KARACHI: Pakistan Refinery Limited (PRL) on Tuesday announced financial results for quarter ended March 31, 2021. The accumulated losses of the company contracted at Rs17.74 billion by March 31, 2021 as compared with loss of Rs18.36 billion by June 30, 2020.
In addition, current liabilities of the company exceeded its current assets by Rs14.49 billion as March 31, 2021 as against Rs16.84 billion by June 30, 2020.
The company ended the period with negative cash and cash equivalents amounting to Rs5.65 billion as against Rs10.19 billion on June 30, 2020.
The company said: “These conditions may cast significant doubt on the company’s liability to continue as a going concern and the company may be unable to realize its assets and discharge its liabilities in the normal course of business.”

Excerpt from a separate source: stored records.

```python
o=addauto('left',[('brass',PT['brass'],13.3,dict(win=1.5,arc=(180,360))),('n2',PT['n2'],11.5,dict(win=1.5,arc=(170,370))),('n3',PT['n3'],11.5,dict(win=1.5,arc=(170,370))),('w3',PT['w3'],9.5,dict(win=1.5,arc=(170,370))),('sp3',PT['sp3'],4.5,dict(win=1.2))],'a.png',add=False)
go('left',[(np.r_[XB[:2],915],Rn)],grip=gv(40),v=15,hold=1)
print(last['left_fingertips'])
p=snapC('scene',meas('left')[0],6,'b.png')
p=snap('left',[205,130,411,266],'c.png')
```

The refinery further said that right issue of one ordinary share of every one share held amounting to Rs3.15 billion, announced in February 2020 to address negative equity and liquidity issues was completed during the period thereby increasing the share capital to Rs6.3 billion.

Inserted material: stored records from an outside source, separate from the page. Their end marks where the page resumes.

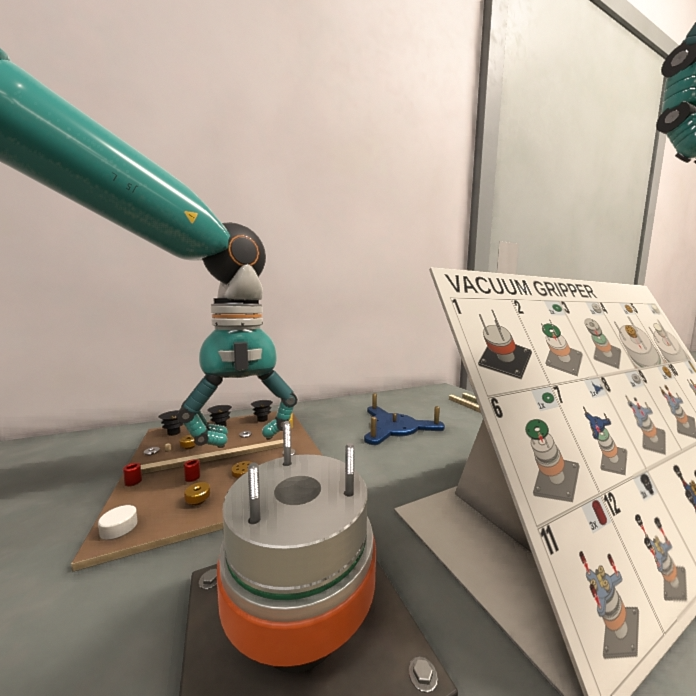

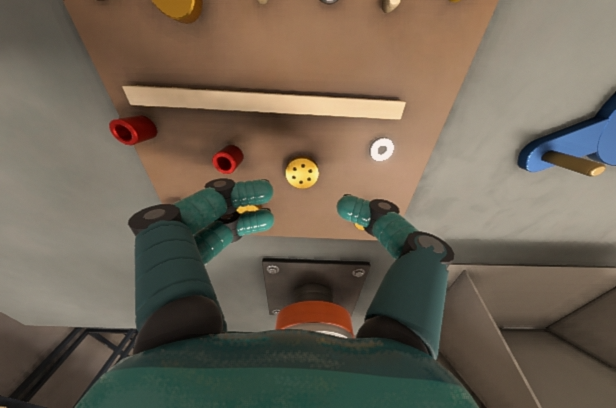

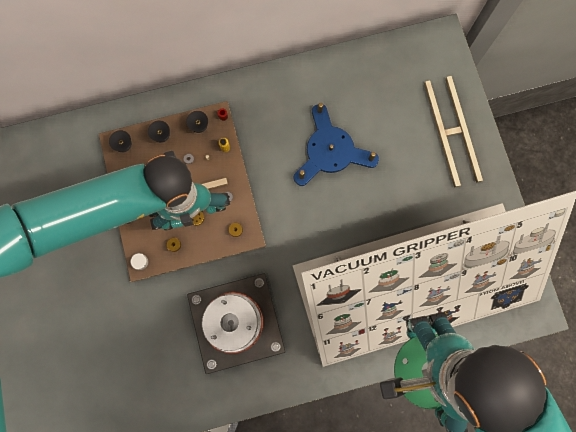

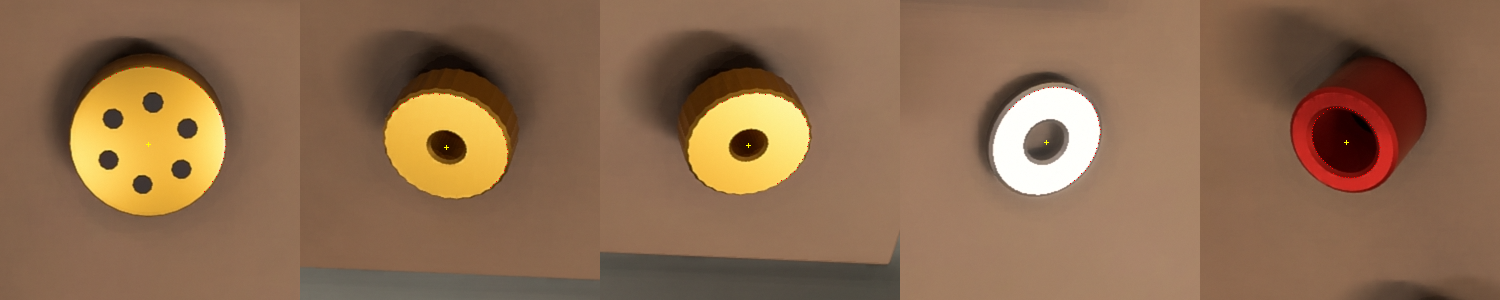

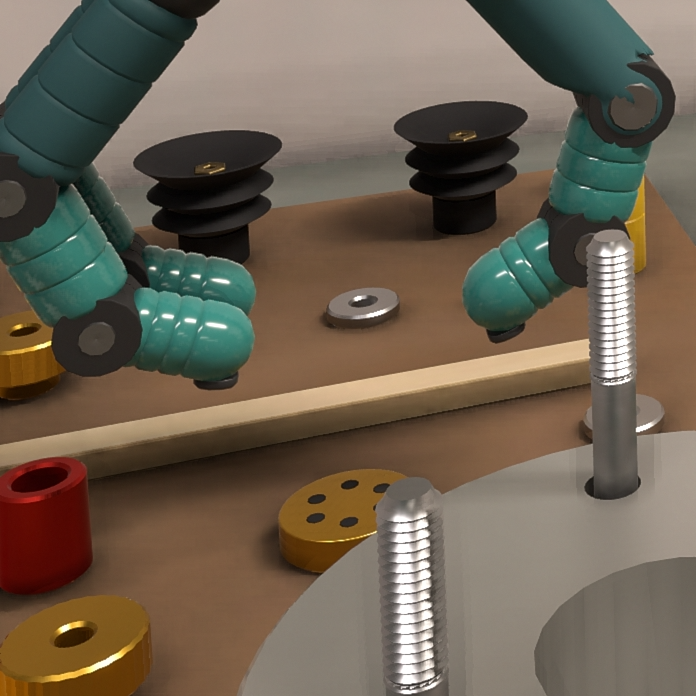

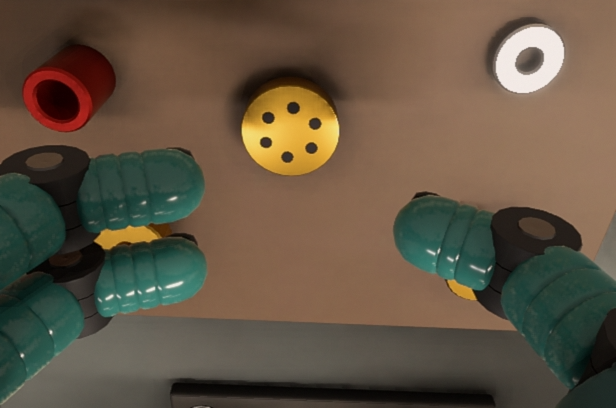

“Further, by changing crude recipe and operational philosophy during the current financial year, company was able to produce IMO-2020 grade Marine Residual Fuel (MRF), a premium product and Euro-II High Speed Diesel for a certain period that enabled the company to earn additional revenues,” it said.

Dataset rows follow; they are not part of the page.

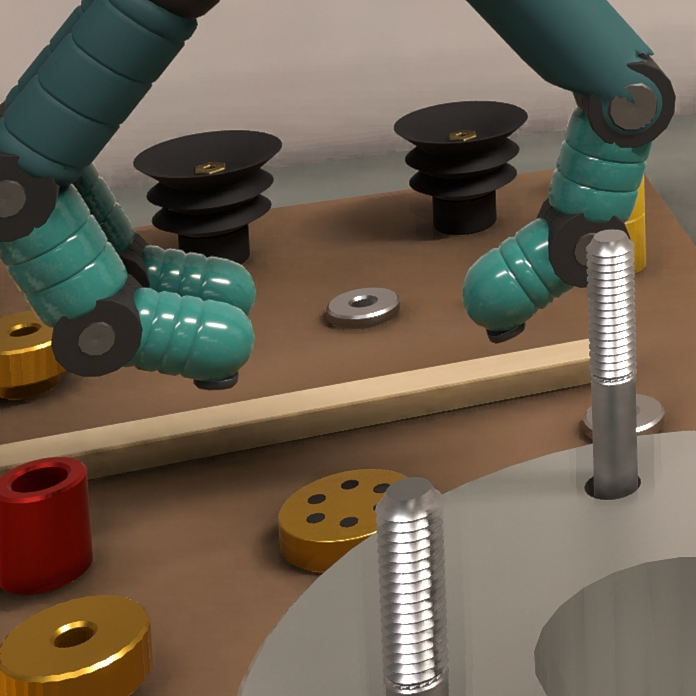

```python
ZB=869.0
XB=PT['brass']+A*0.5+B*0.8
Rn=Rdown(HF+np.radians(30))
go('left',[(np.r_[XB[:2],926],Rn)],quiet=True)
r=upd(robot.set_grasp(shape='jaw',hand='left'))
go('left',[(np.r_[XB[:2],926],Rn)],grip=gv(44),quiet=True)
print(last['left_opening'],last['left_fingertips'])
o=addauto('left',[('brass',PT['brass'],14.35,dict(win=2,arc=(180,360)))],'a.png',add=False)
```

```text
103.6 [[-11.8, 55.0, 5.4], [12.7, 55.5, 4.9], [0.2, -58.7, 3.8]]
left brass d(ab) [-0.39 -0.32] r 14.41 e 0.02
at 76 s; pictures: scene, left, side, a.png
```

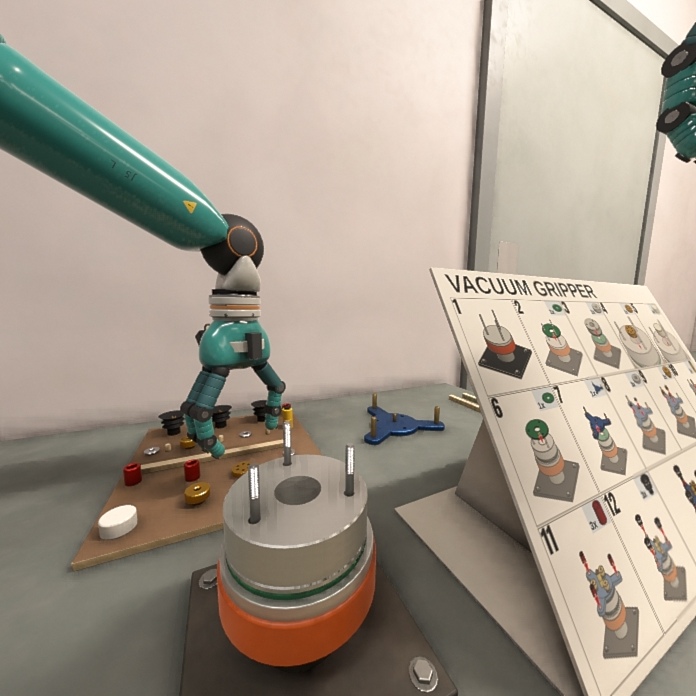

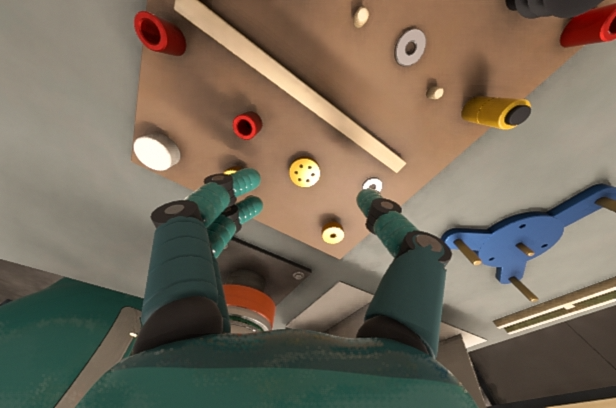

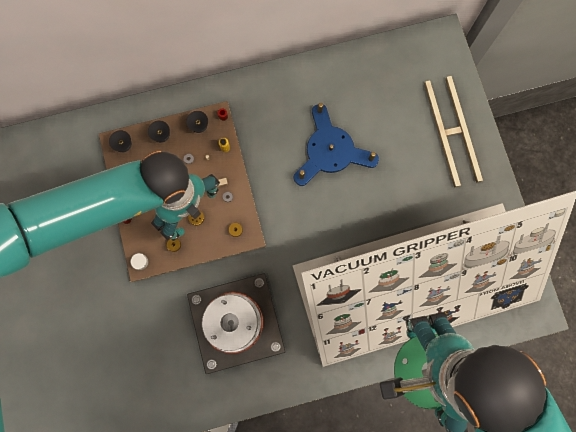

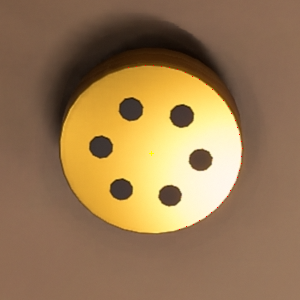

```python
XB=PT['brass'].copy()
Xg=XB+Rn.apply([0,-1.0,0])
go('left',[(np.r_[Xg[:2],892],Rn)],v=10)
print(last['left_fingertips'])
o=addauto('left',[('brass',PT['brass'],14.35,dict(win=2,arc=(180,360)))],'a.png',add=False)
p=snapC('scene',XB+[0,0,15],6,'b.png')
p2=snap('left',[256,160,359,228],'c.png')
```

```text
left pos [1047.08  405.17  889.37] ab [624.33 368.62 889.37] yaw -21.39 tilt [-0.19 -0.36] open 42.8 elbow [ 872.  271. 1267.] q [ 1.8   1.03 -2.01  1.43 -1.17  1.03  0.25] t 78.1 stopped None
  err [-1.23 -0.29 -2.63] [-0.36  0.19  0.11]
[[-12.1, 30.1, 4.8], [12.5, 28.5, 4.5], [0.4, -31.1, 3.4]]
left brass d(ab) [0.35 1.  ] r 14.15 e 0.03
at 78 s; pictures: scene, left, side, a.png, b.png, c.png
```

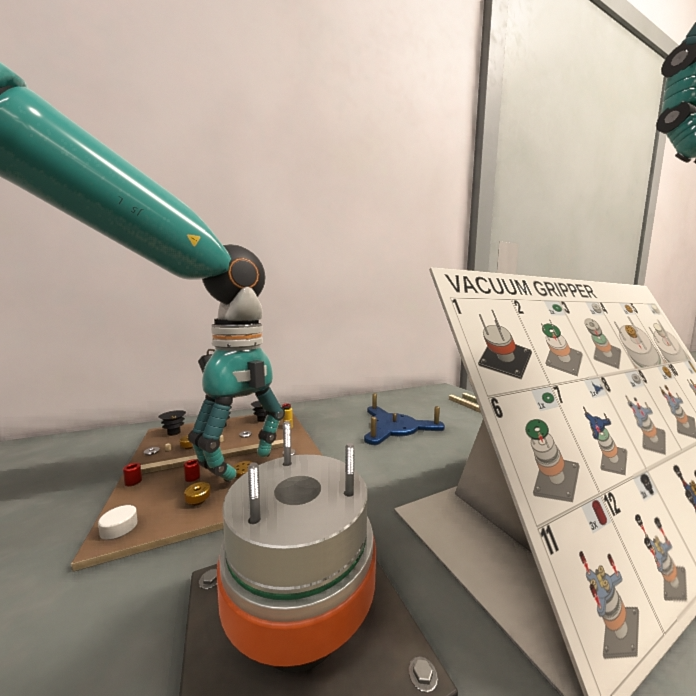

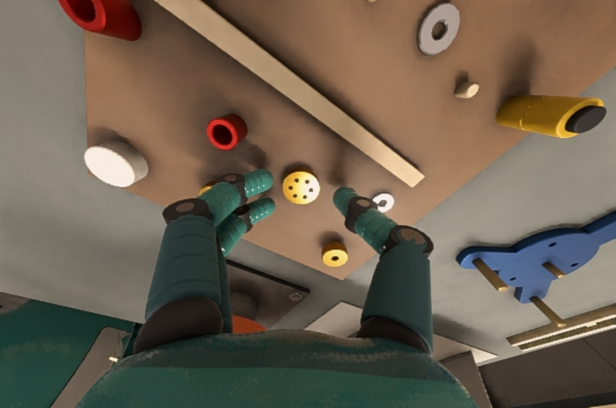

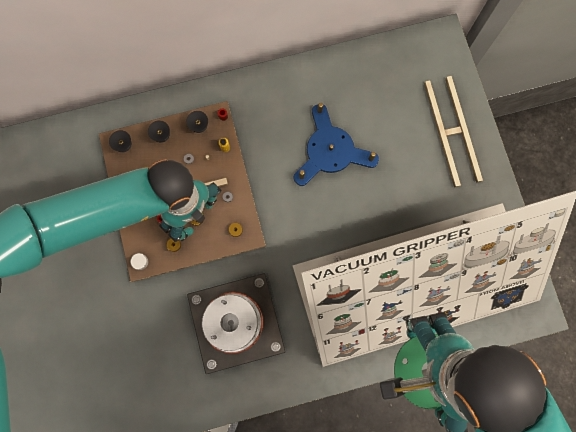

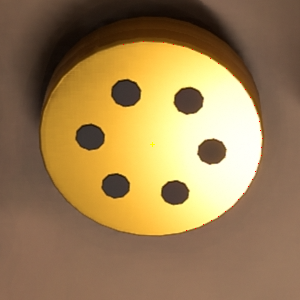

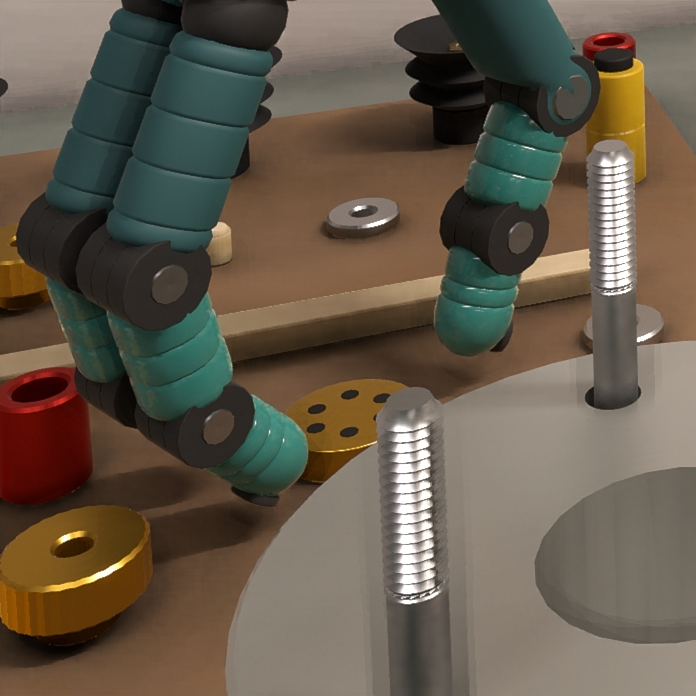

However, sustainable production of above high premium products is tied with long term crude arrangements, it added.
The company’s ability to produce Petrol (MS) 92, 95 and RON has resulted in saving of RON differential price adjustment on MS and also generated additional revenues to the company during the period.
“All these efforts helped the company in earning profit after taxation of Rs621 million for nine-month period ended March 31, 2021 as compared with loss after tax of Rs6.77 billion in the same period of the last year.”
The company said: “Based on the cumulative impact of factors mentioned above, the company believes that it will continue as a going concern and will be able to realize its assets and discharge its liabilities in the normal course of business.”